Подари себе день каникул. Рассказы - Габриэла Адамештяну
Шрифт:
Интервал:
Закладка:
— …Знаешь, сегодня вечером я был в больнице, навещал нашу секретаршу, бывшую секретаршу, ты ее застала? Товарищ Марга… Я тебе как-то о ней рассказывал, а две недели назад мне поручили навестить ее, дали профсоюзные деньги, чтобы я купил ей лекарство, которого нет в больничной аптеке, хотя… Прости, что я позвонил так поздно, я только что вернулся, знаешь, как ходят теперь автобусы, мне показалось, я ждал целый час, и почему-то я был уверен, что еще не поздно, у меня и теперь сна — ни в одном глазу, если бы ты знала, какая это была женщина и во что она превратилась…
Он сам удивлялся, как естественно выпаливал все это вранье; жалкое вранье, за которое тем не менее не приходилось краснеть, — вранье нейтральное.
— Мне очень жаль… что можно еще сказать, — произнесла Вероника, и голос у нее стал плаксивый — то ли от жалости, то ли спросонья. — Что я могу еще сказать, ты сам знаешь, в жизни всякое бывает…
И возможно, добавила еще что-то, только он не расслышал.
— Я тоже звонила, раньше, когда вернулась из города, — прибавила она уже более холодно, как бы завершая разговор.
— Извини, что я поднял тебя, — торопливо проговорил он, пытаясь удержать ее у телефона.
И поскольку она ничего не ответила (может, не слышала, не поняла его извинений), застенчиво повторил:
— Прости, больше никогда не буду звонить тебе так поздно.
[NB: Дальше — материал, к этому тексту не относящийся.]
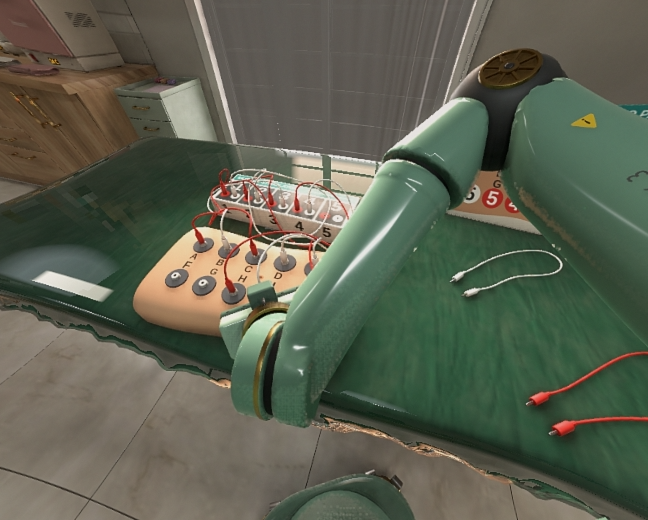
Тогда ты завтра сама мне позвони…
Он в ярости кружил по комнате, проклиная себя вполголоса, дергая воротник рубахи, словно она душила его.
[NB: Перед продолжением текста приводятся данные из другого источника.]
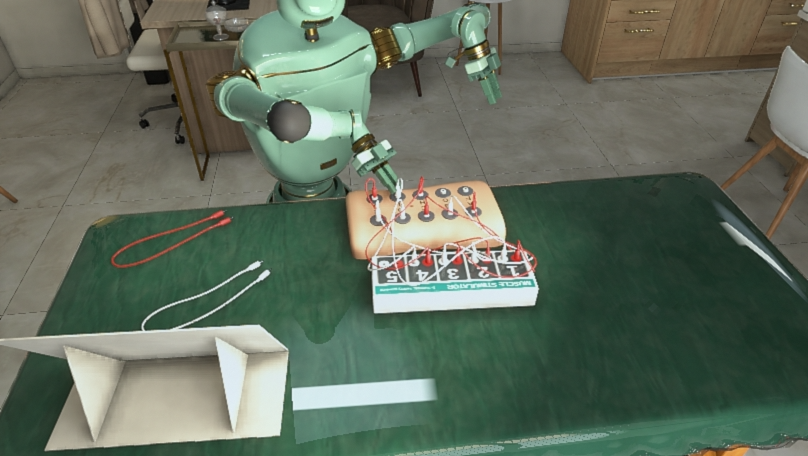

Так глупо испортить себе весь вечер и кончить таким разговором! Он поднял бутылку, стоявшую около кресла, и вылил в рот остатки коньяка. Значит, вот оно, его суровое объяснение с Вероникой, это все, на что он способен… Уж лучше — конечно, гораздо лучше — было спуститься к Джине, так и надо было поступить, Вероника заслужила это своим поведением на вечеринке. Можно спуститься к Джине и сейчас — почему бы нет? Впрочем, фильм, должно быть, уже давным-давно кончился. Во всяком случае, если не сегодня, то завтра, есть еще завтрашний день…
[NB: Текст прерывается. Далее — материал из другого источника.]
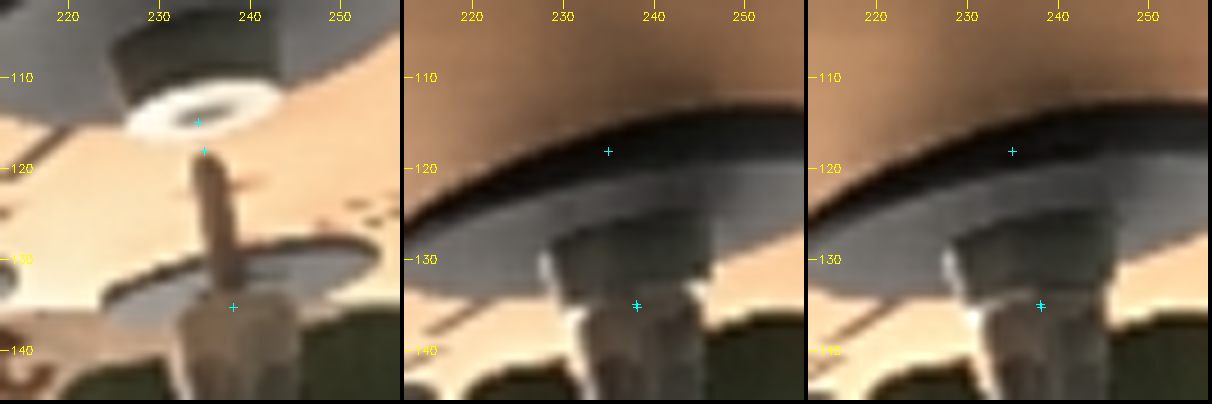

И она недурна, вовсе недурна, правда, ей не следовало стягивать свою талию лаковым поясом; бедняжка, по правде сказать, одеваться она не слишком-то умеет, но эту науку можно постичь, тому есть множество примеров, а девушка она славная. И такая сногсшибательная грудь, ведь малютка, тоненькая, обычно такие бывают плоскими, как доска, а у нее грудь величавой матроны — высокой, дородной, крепкотелой…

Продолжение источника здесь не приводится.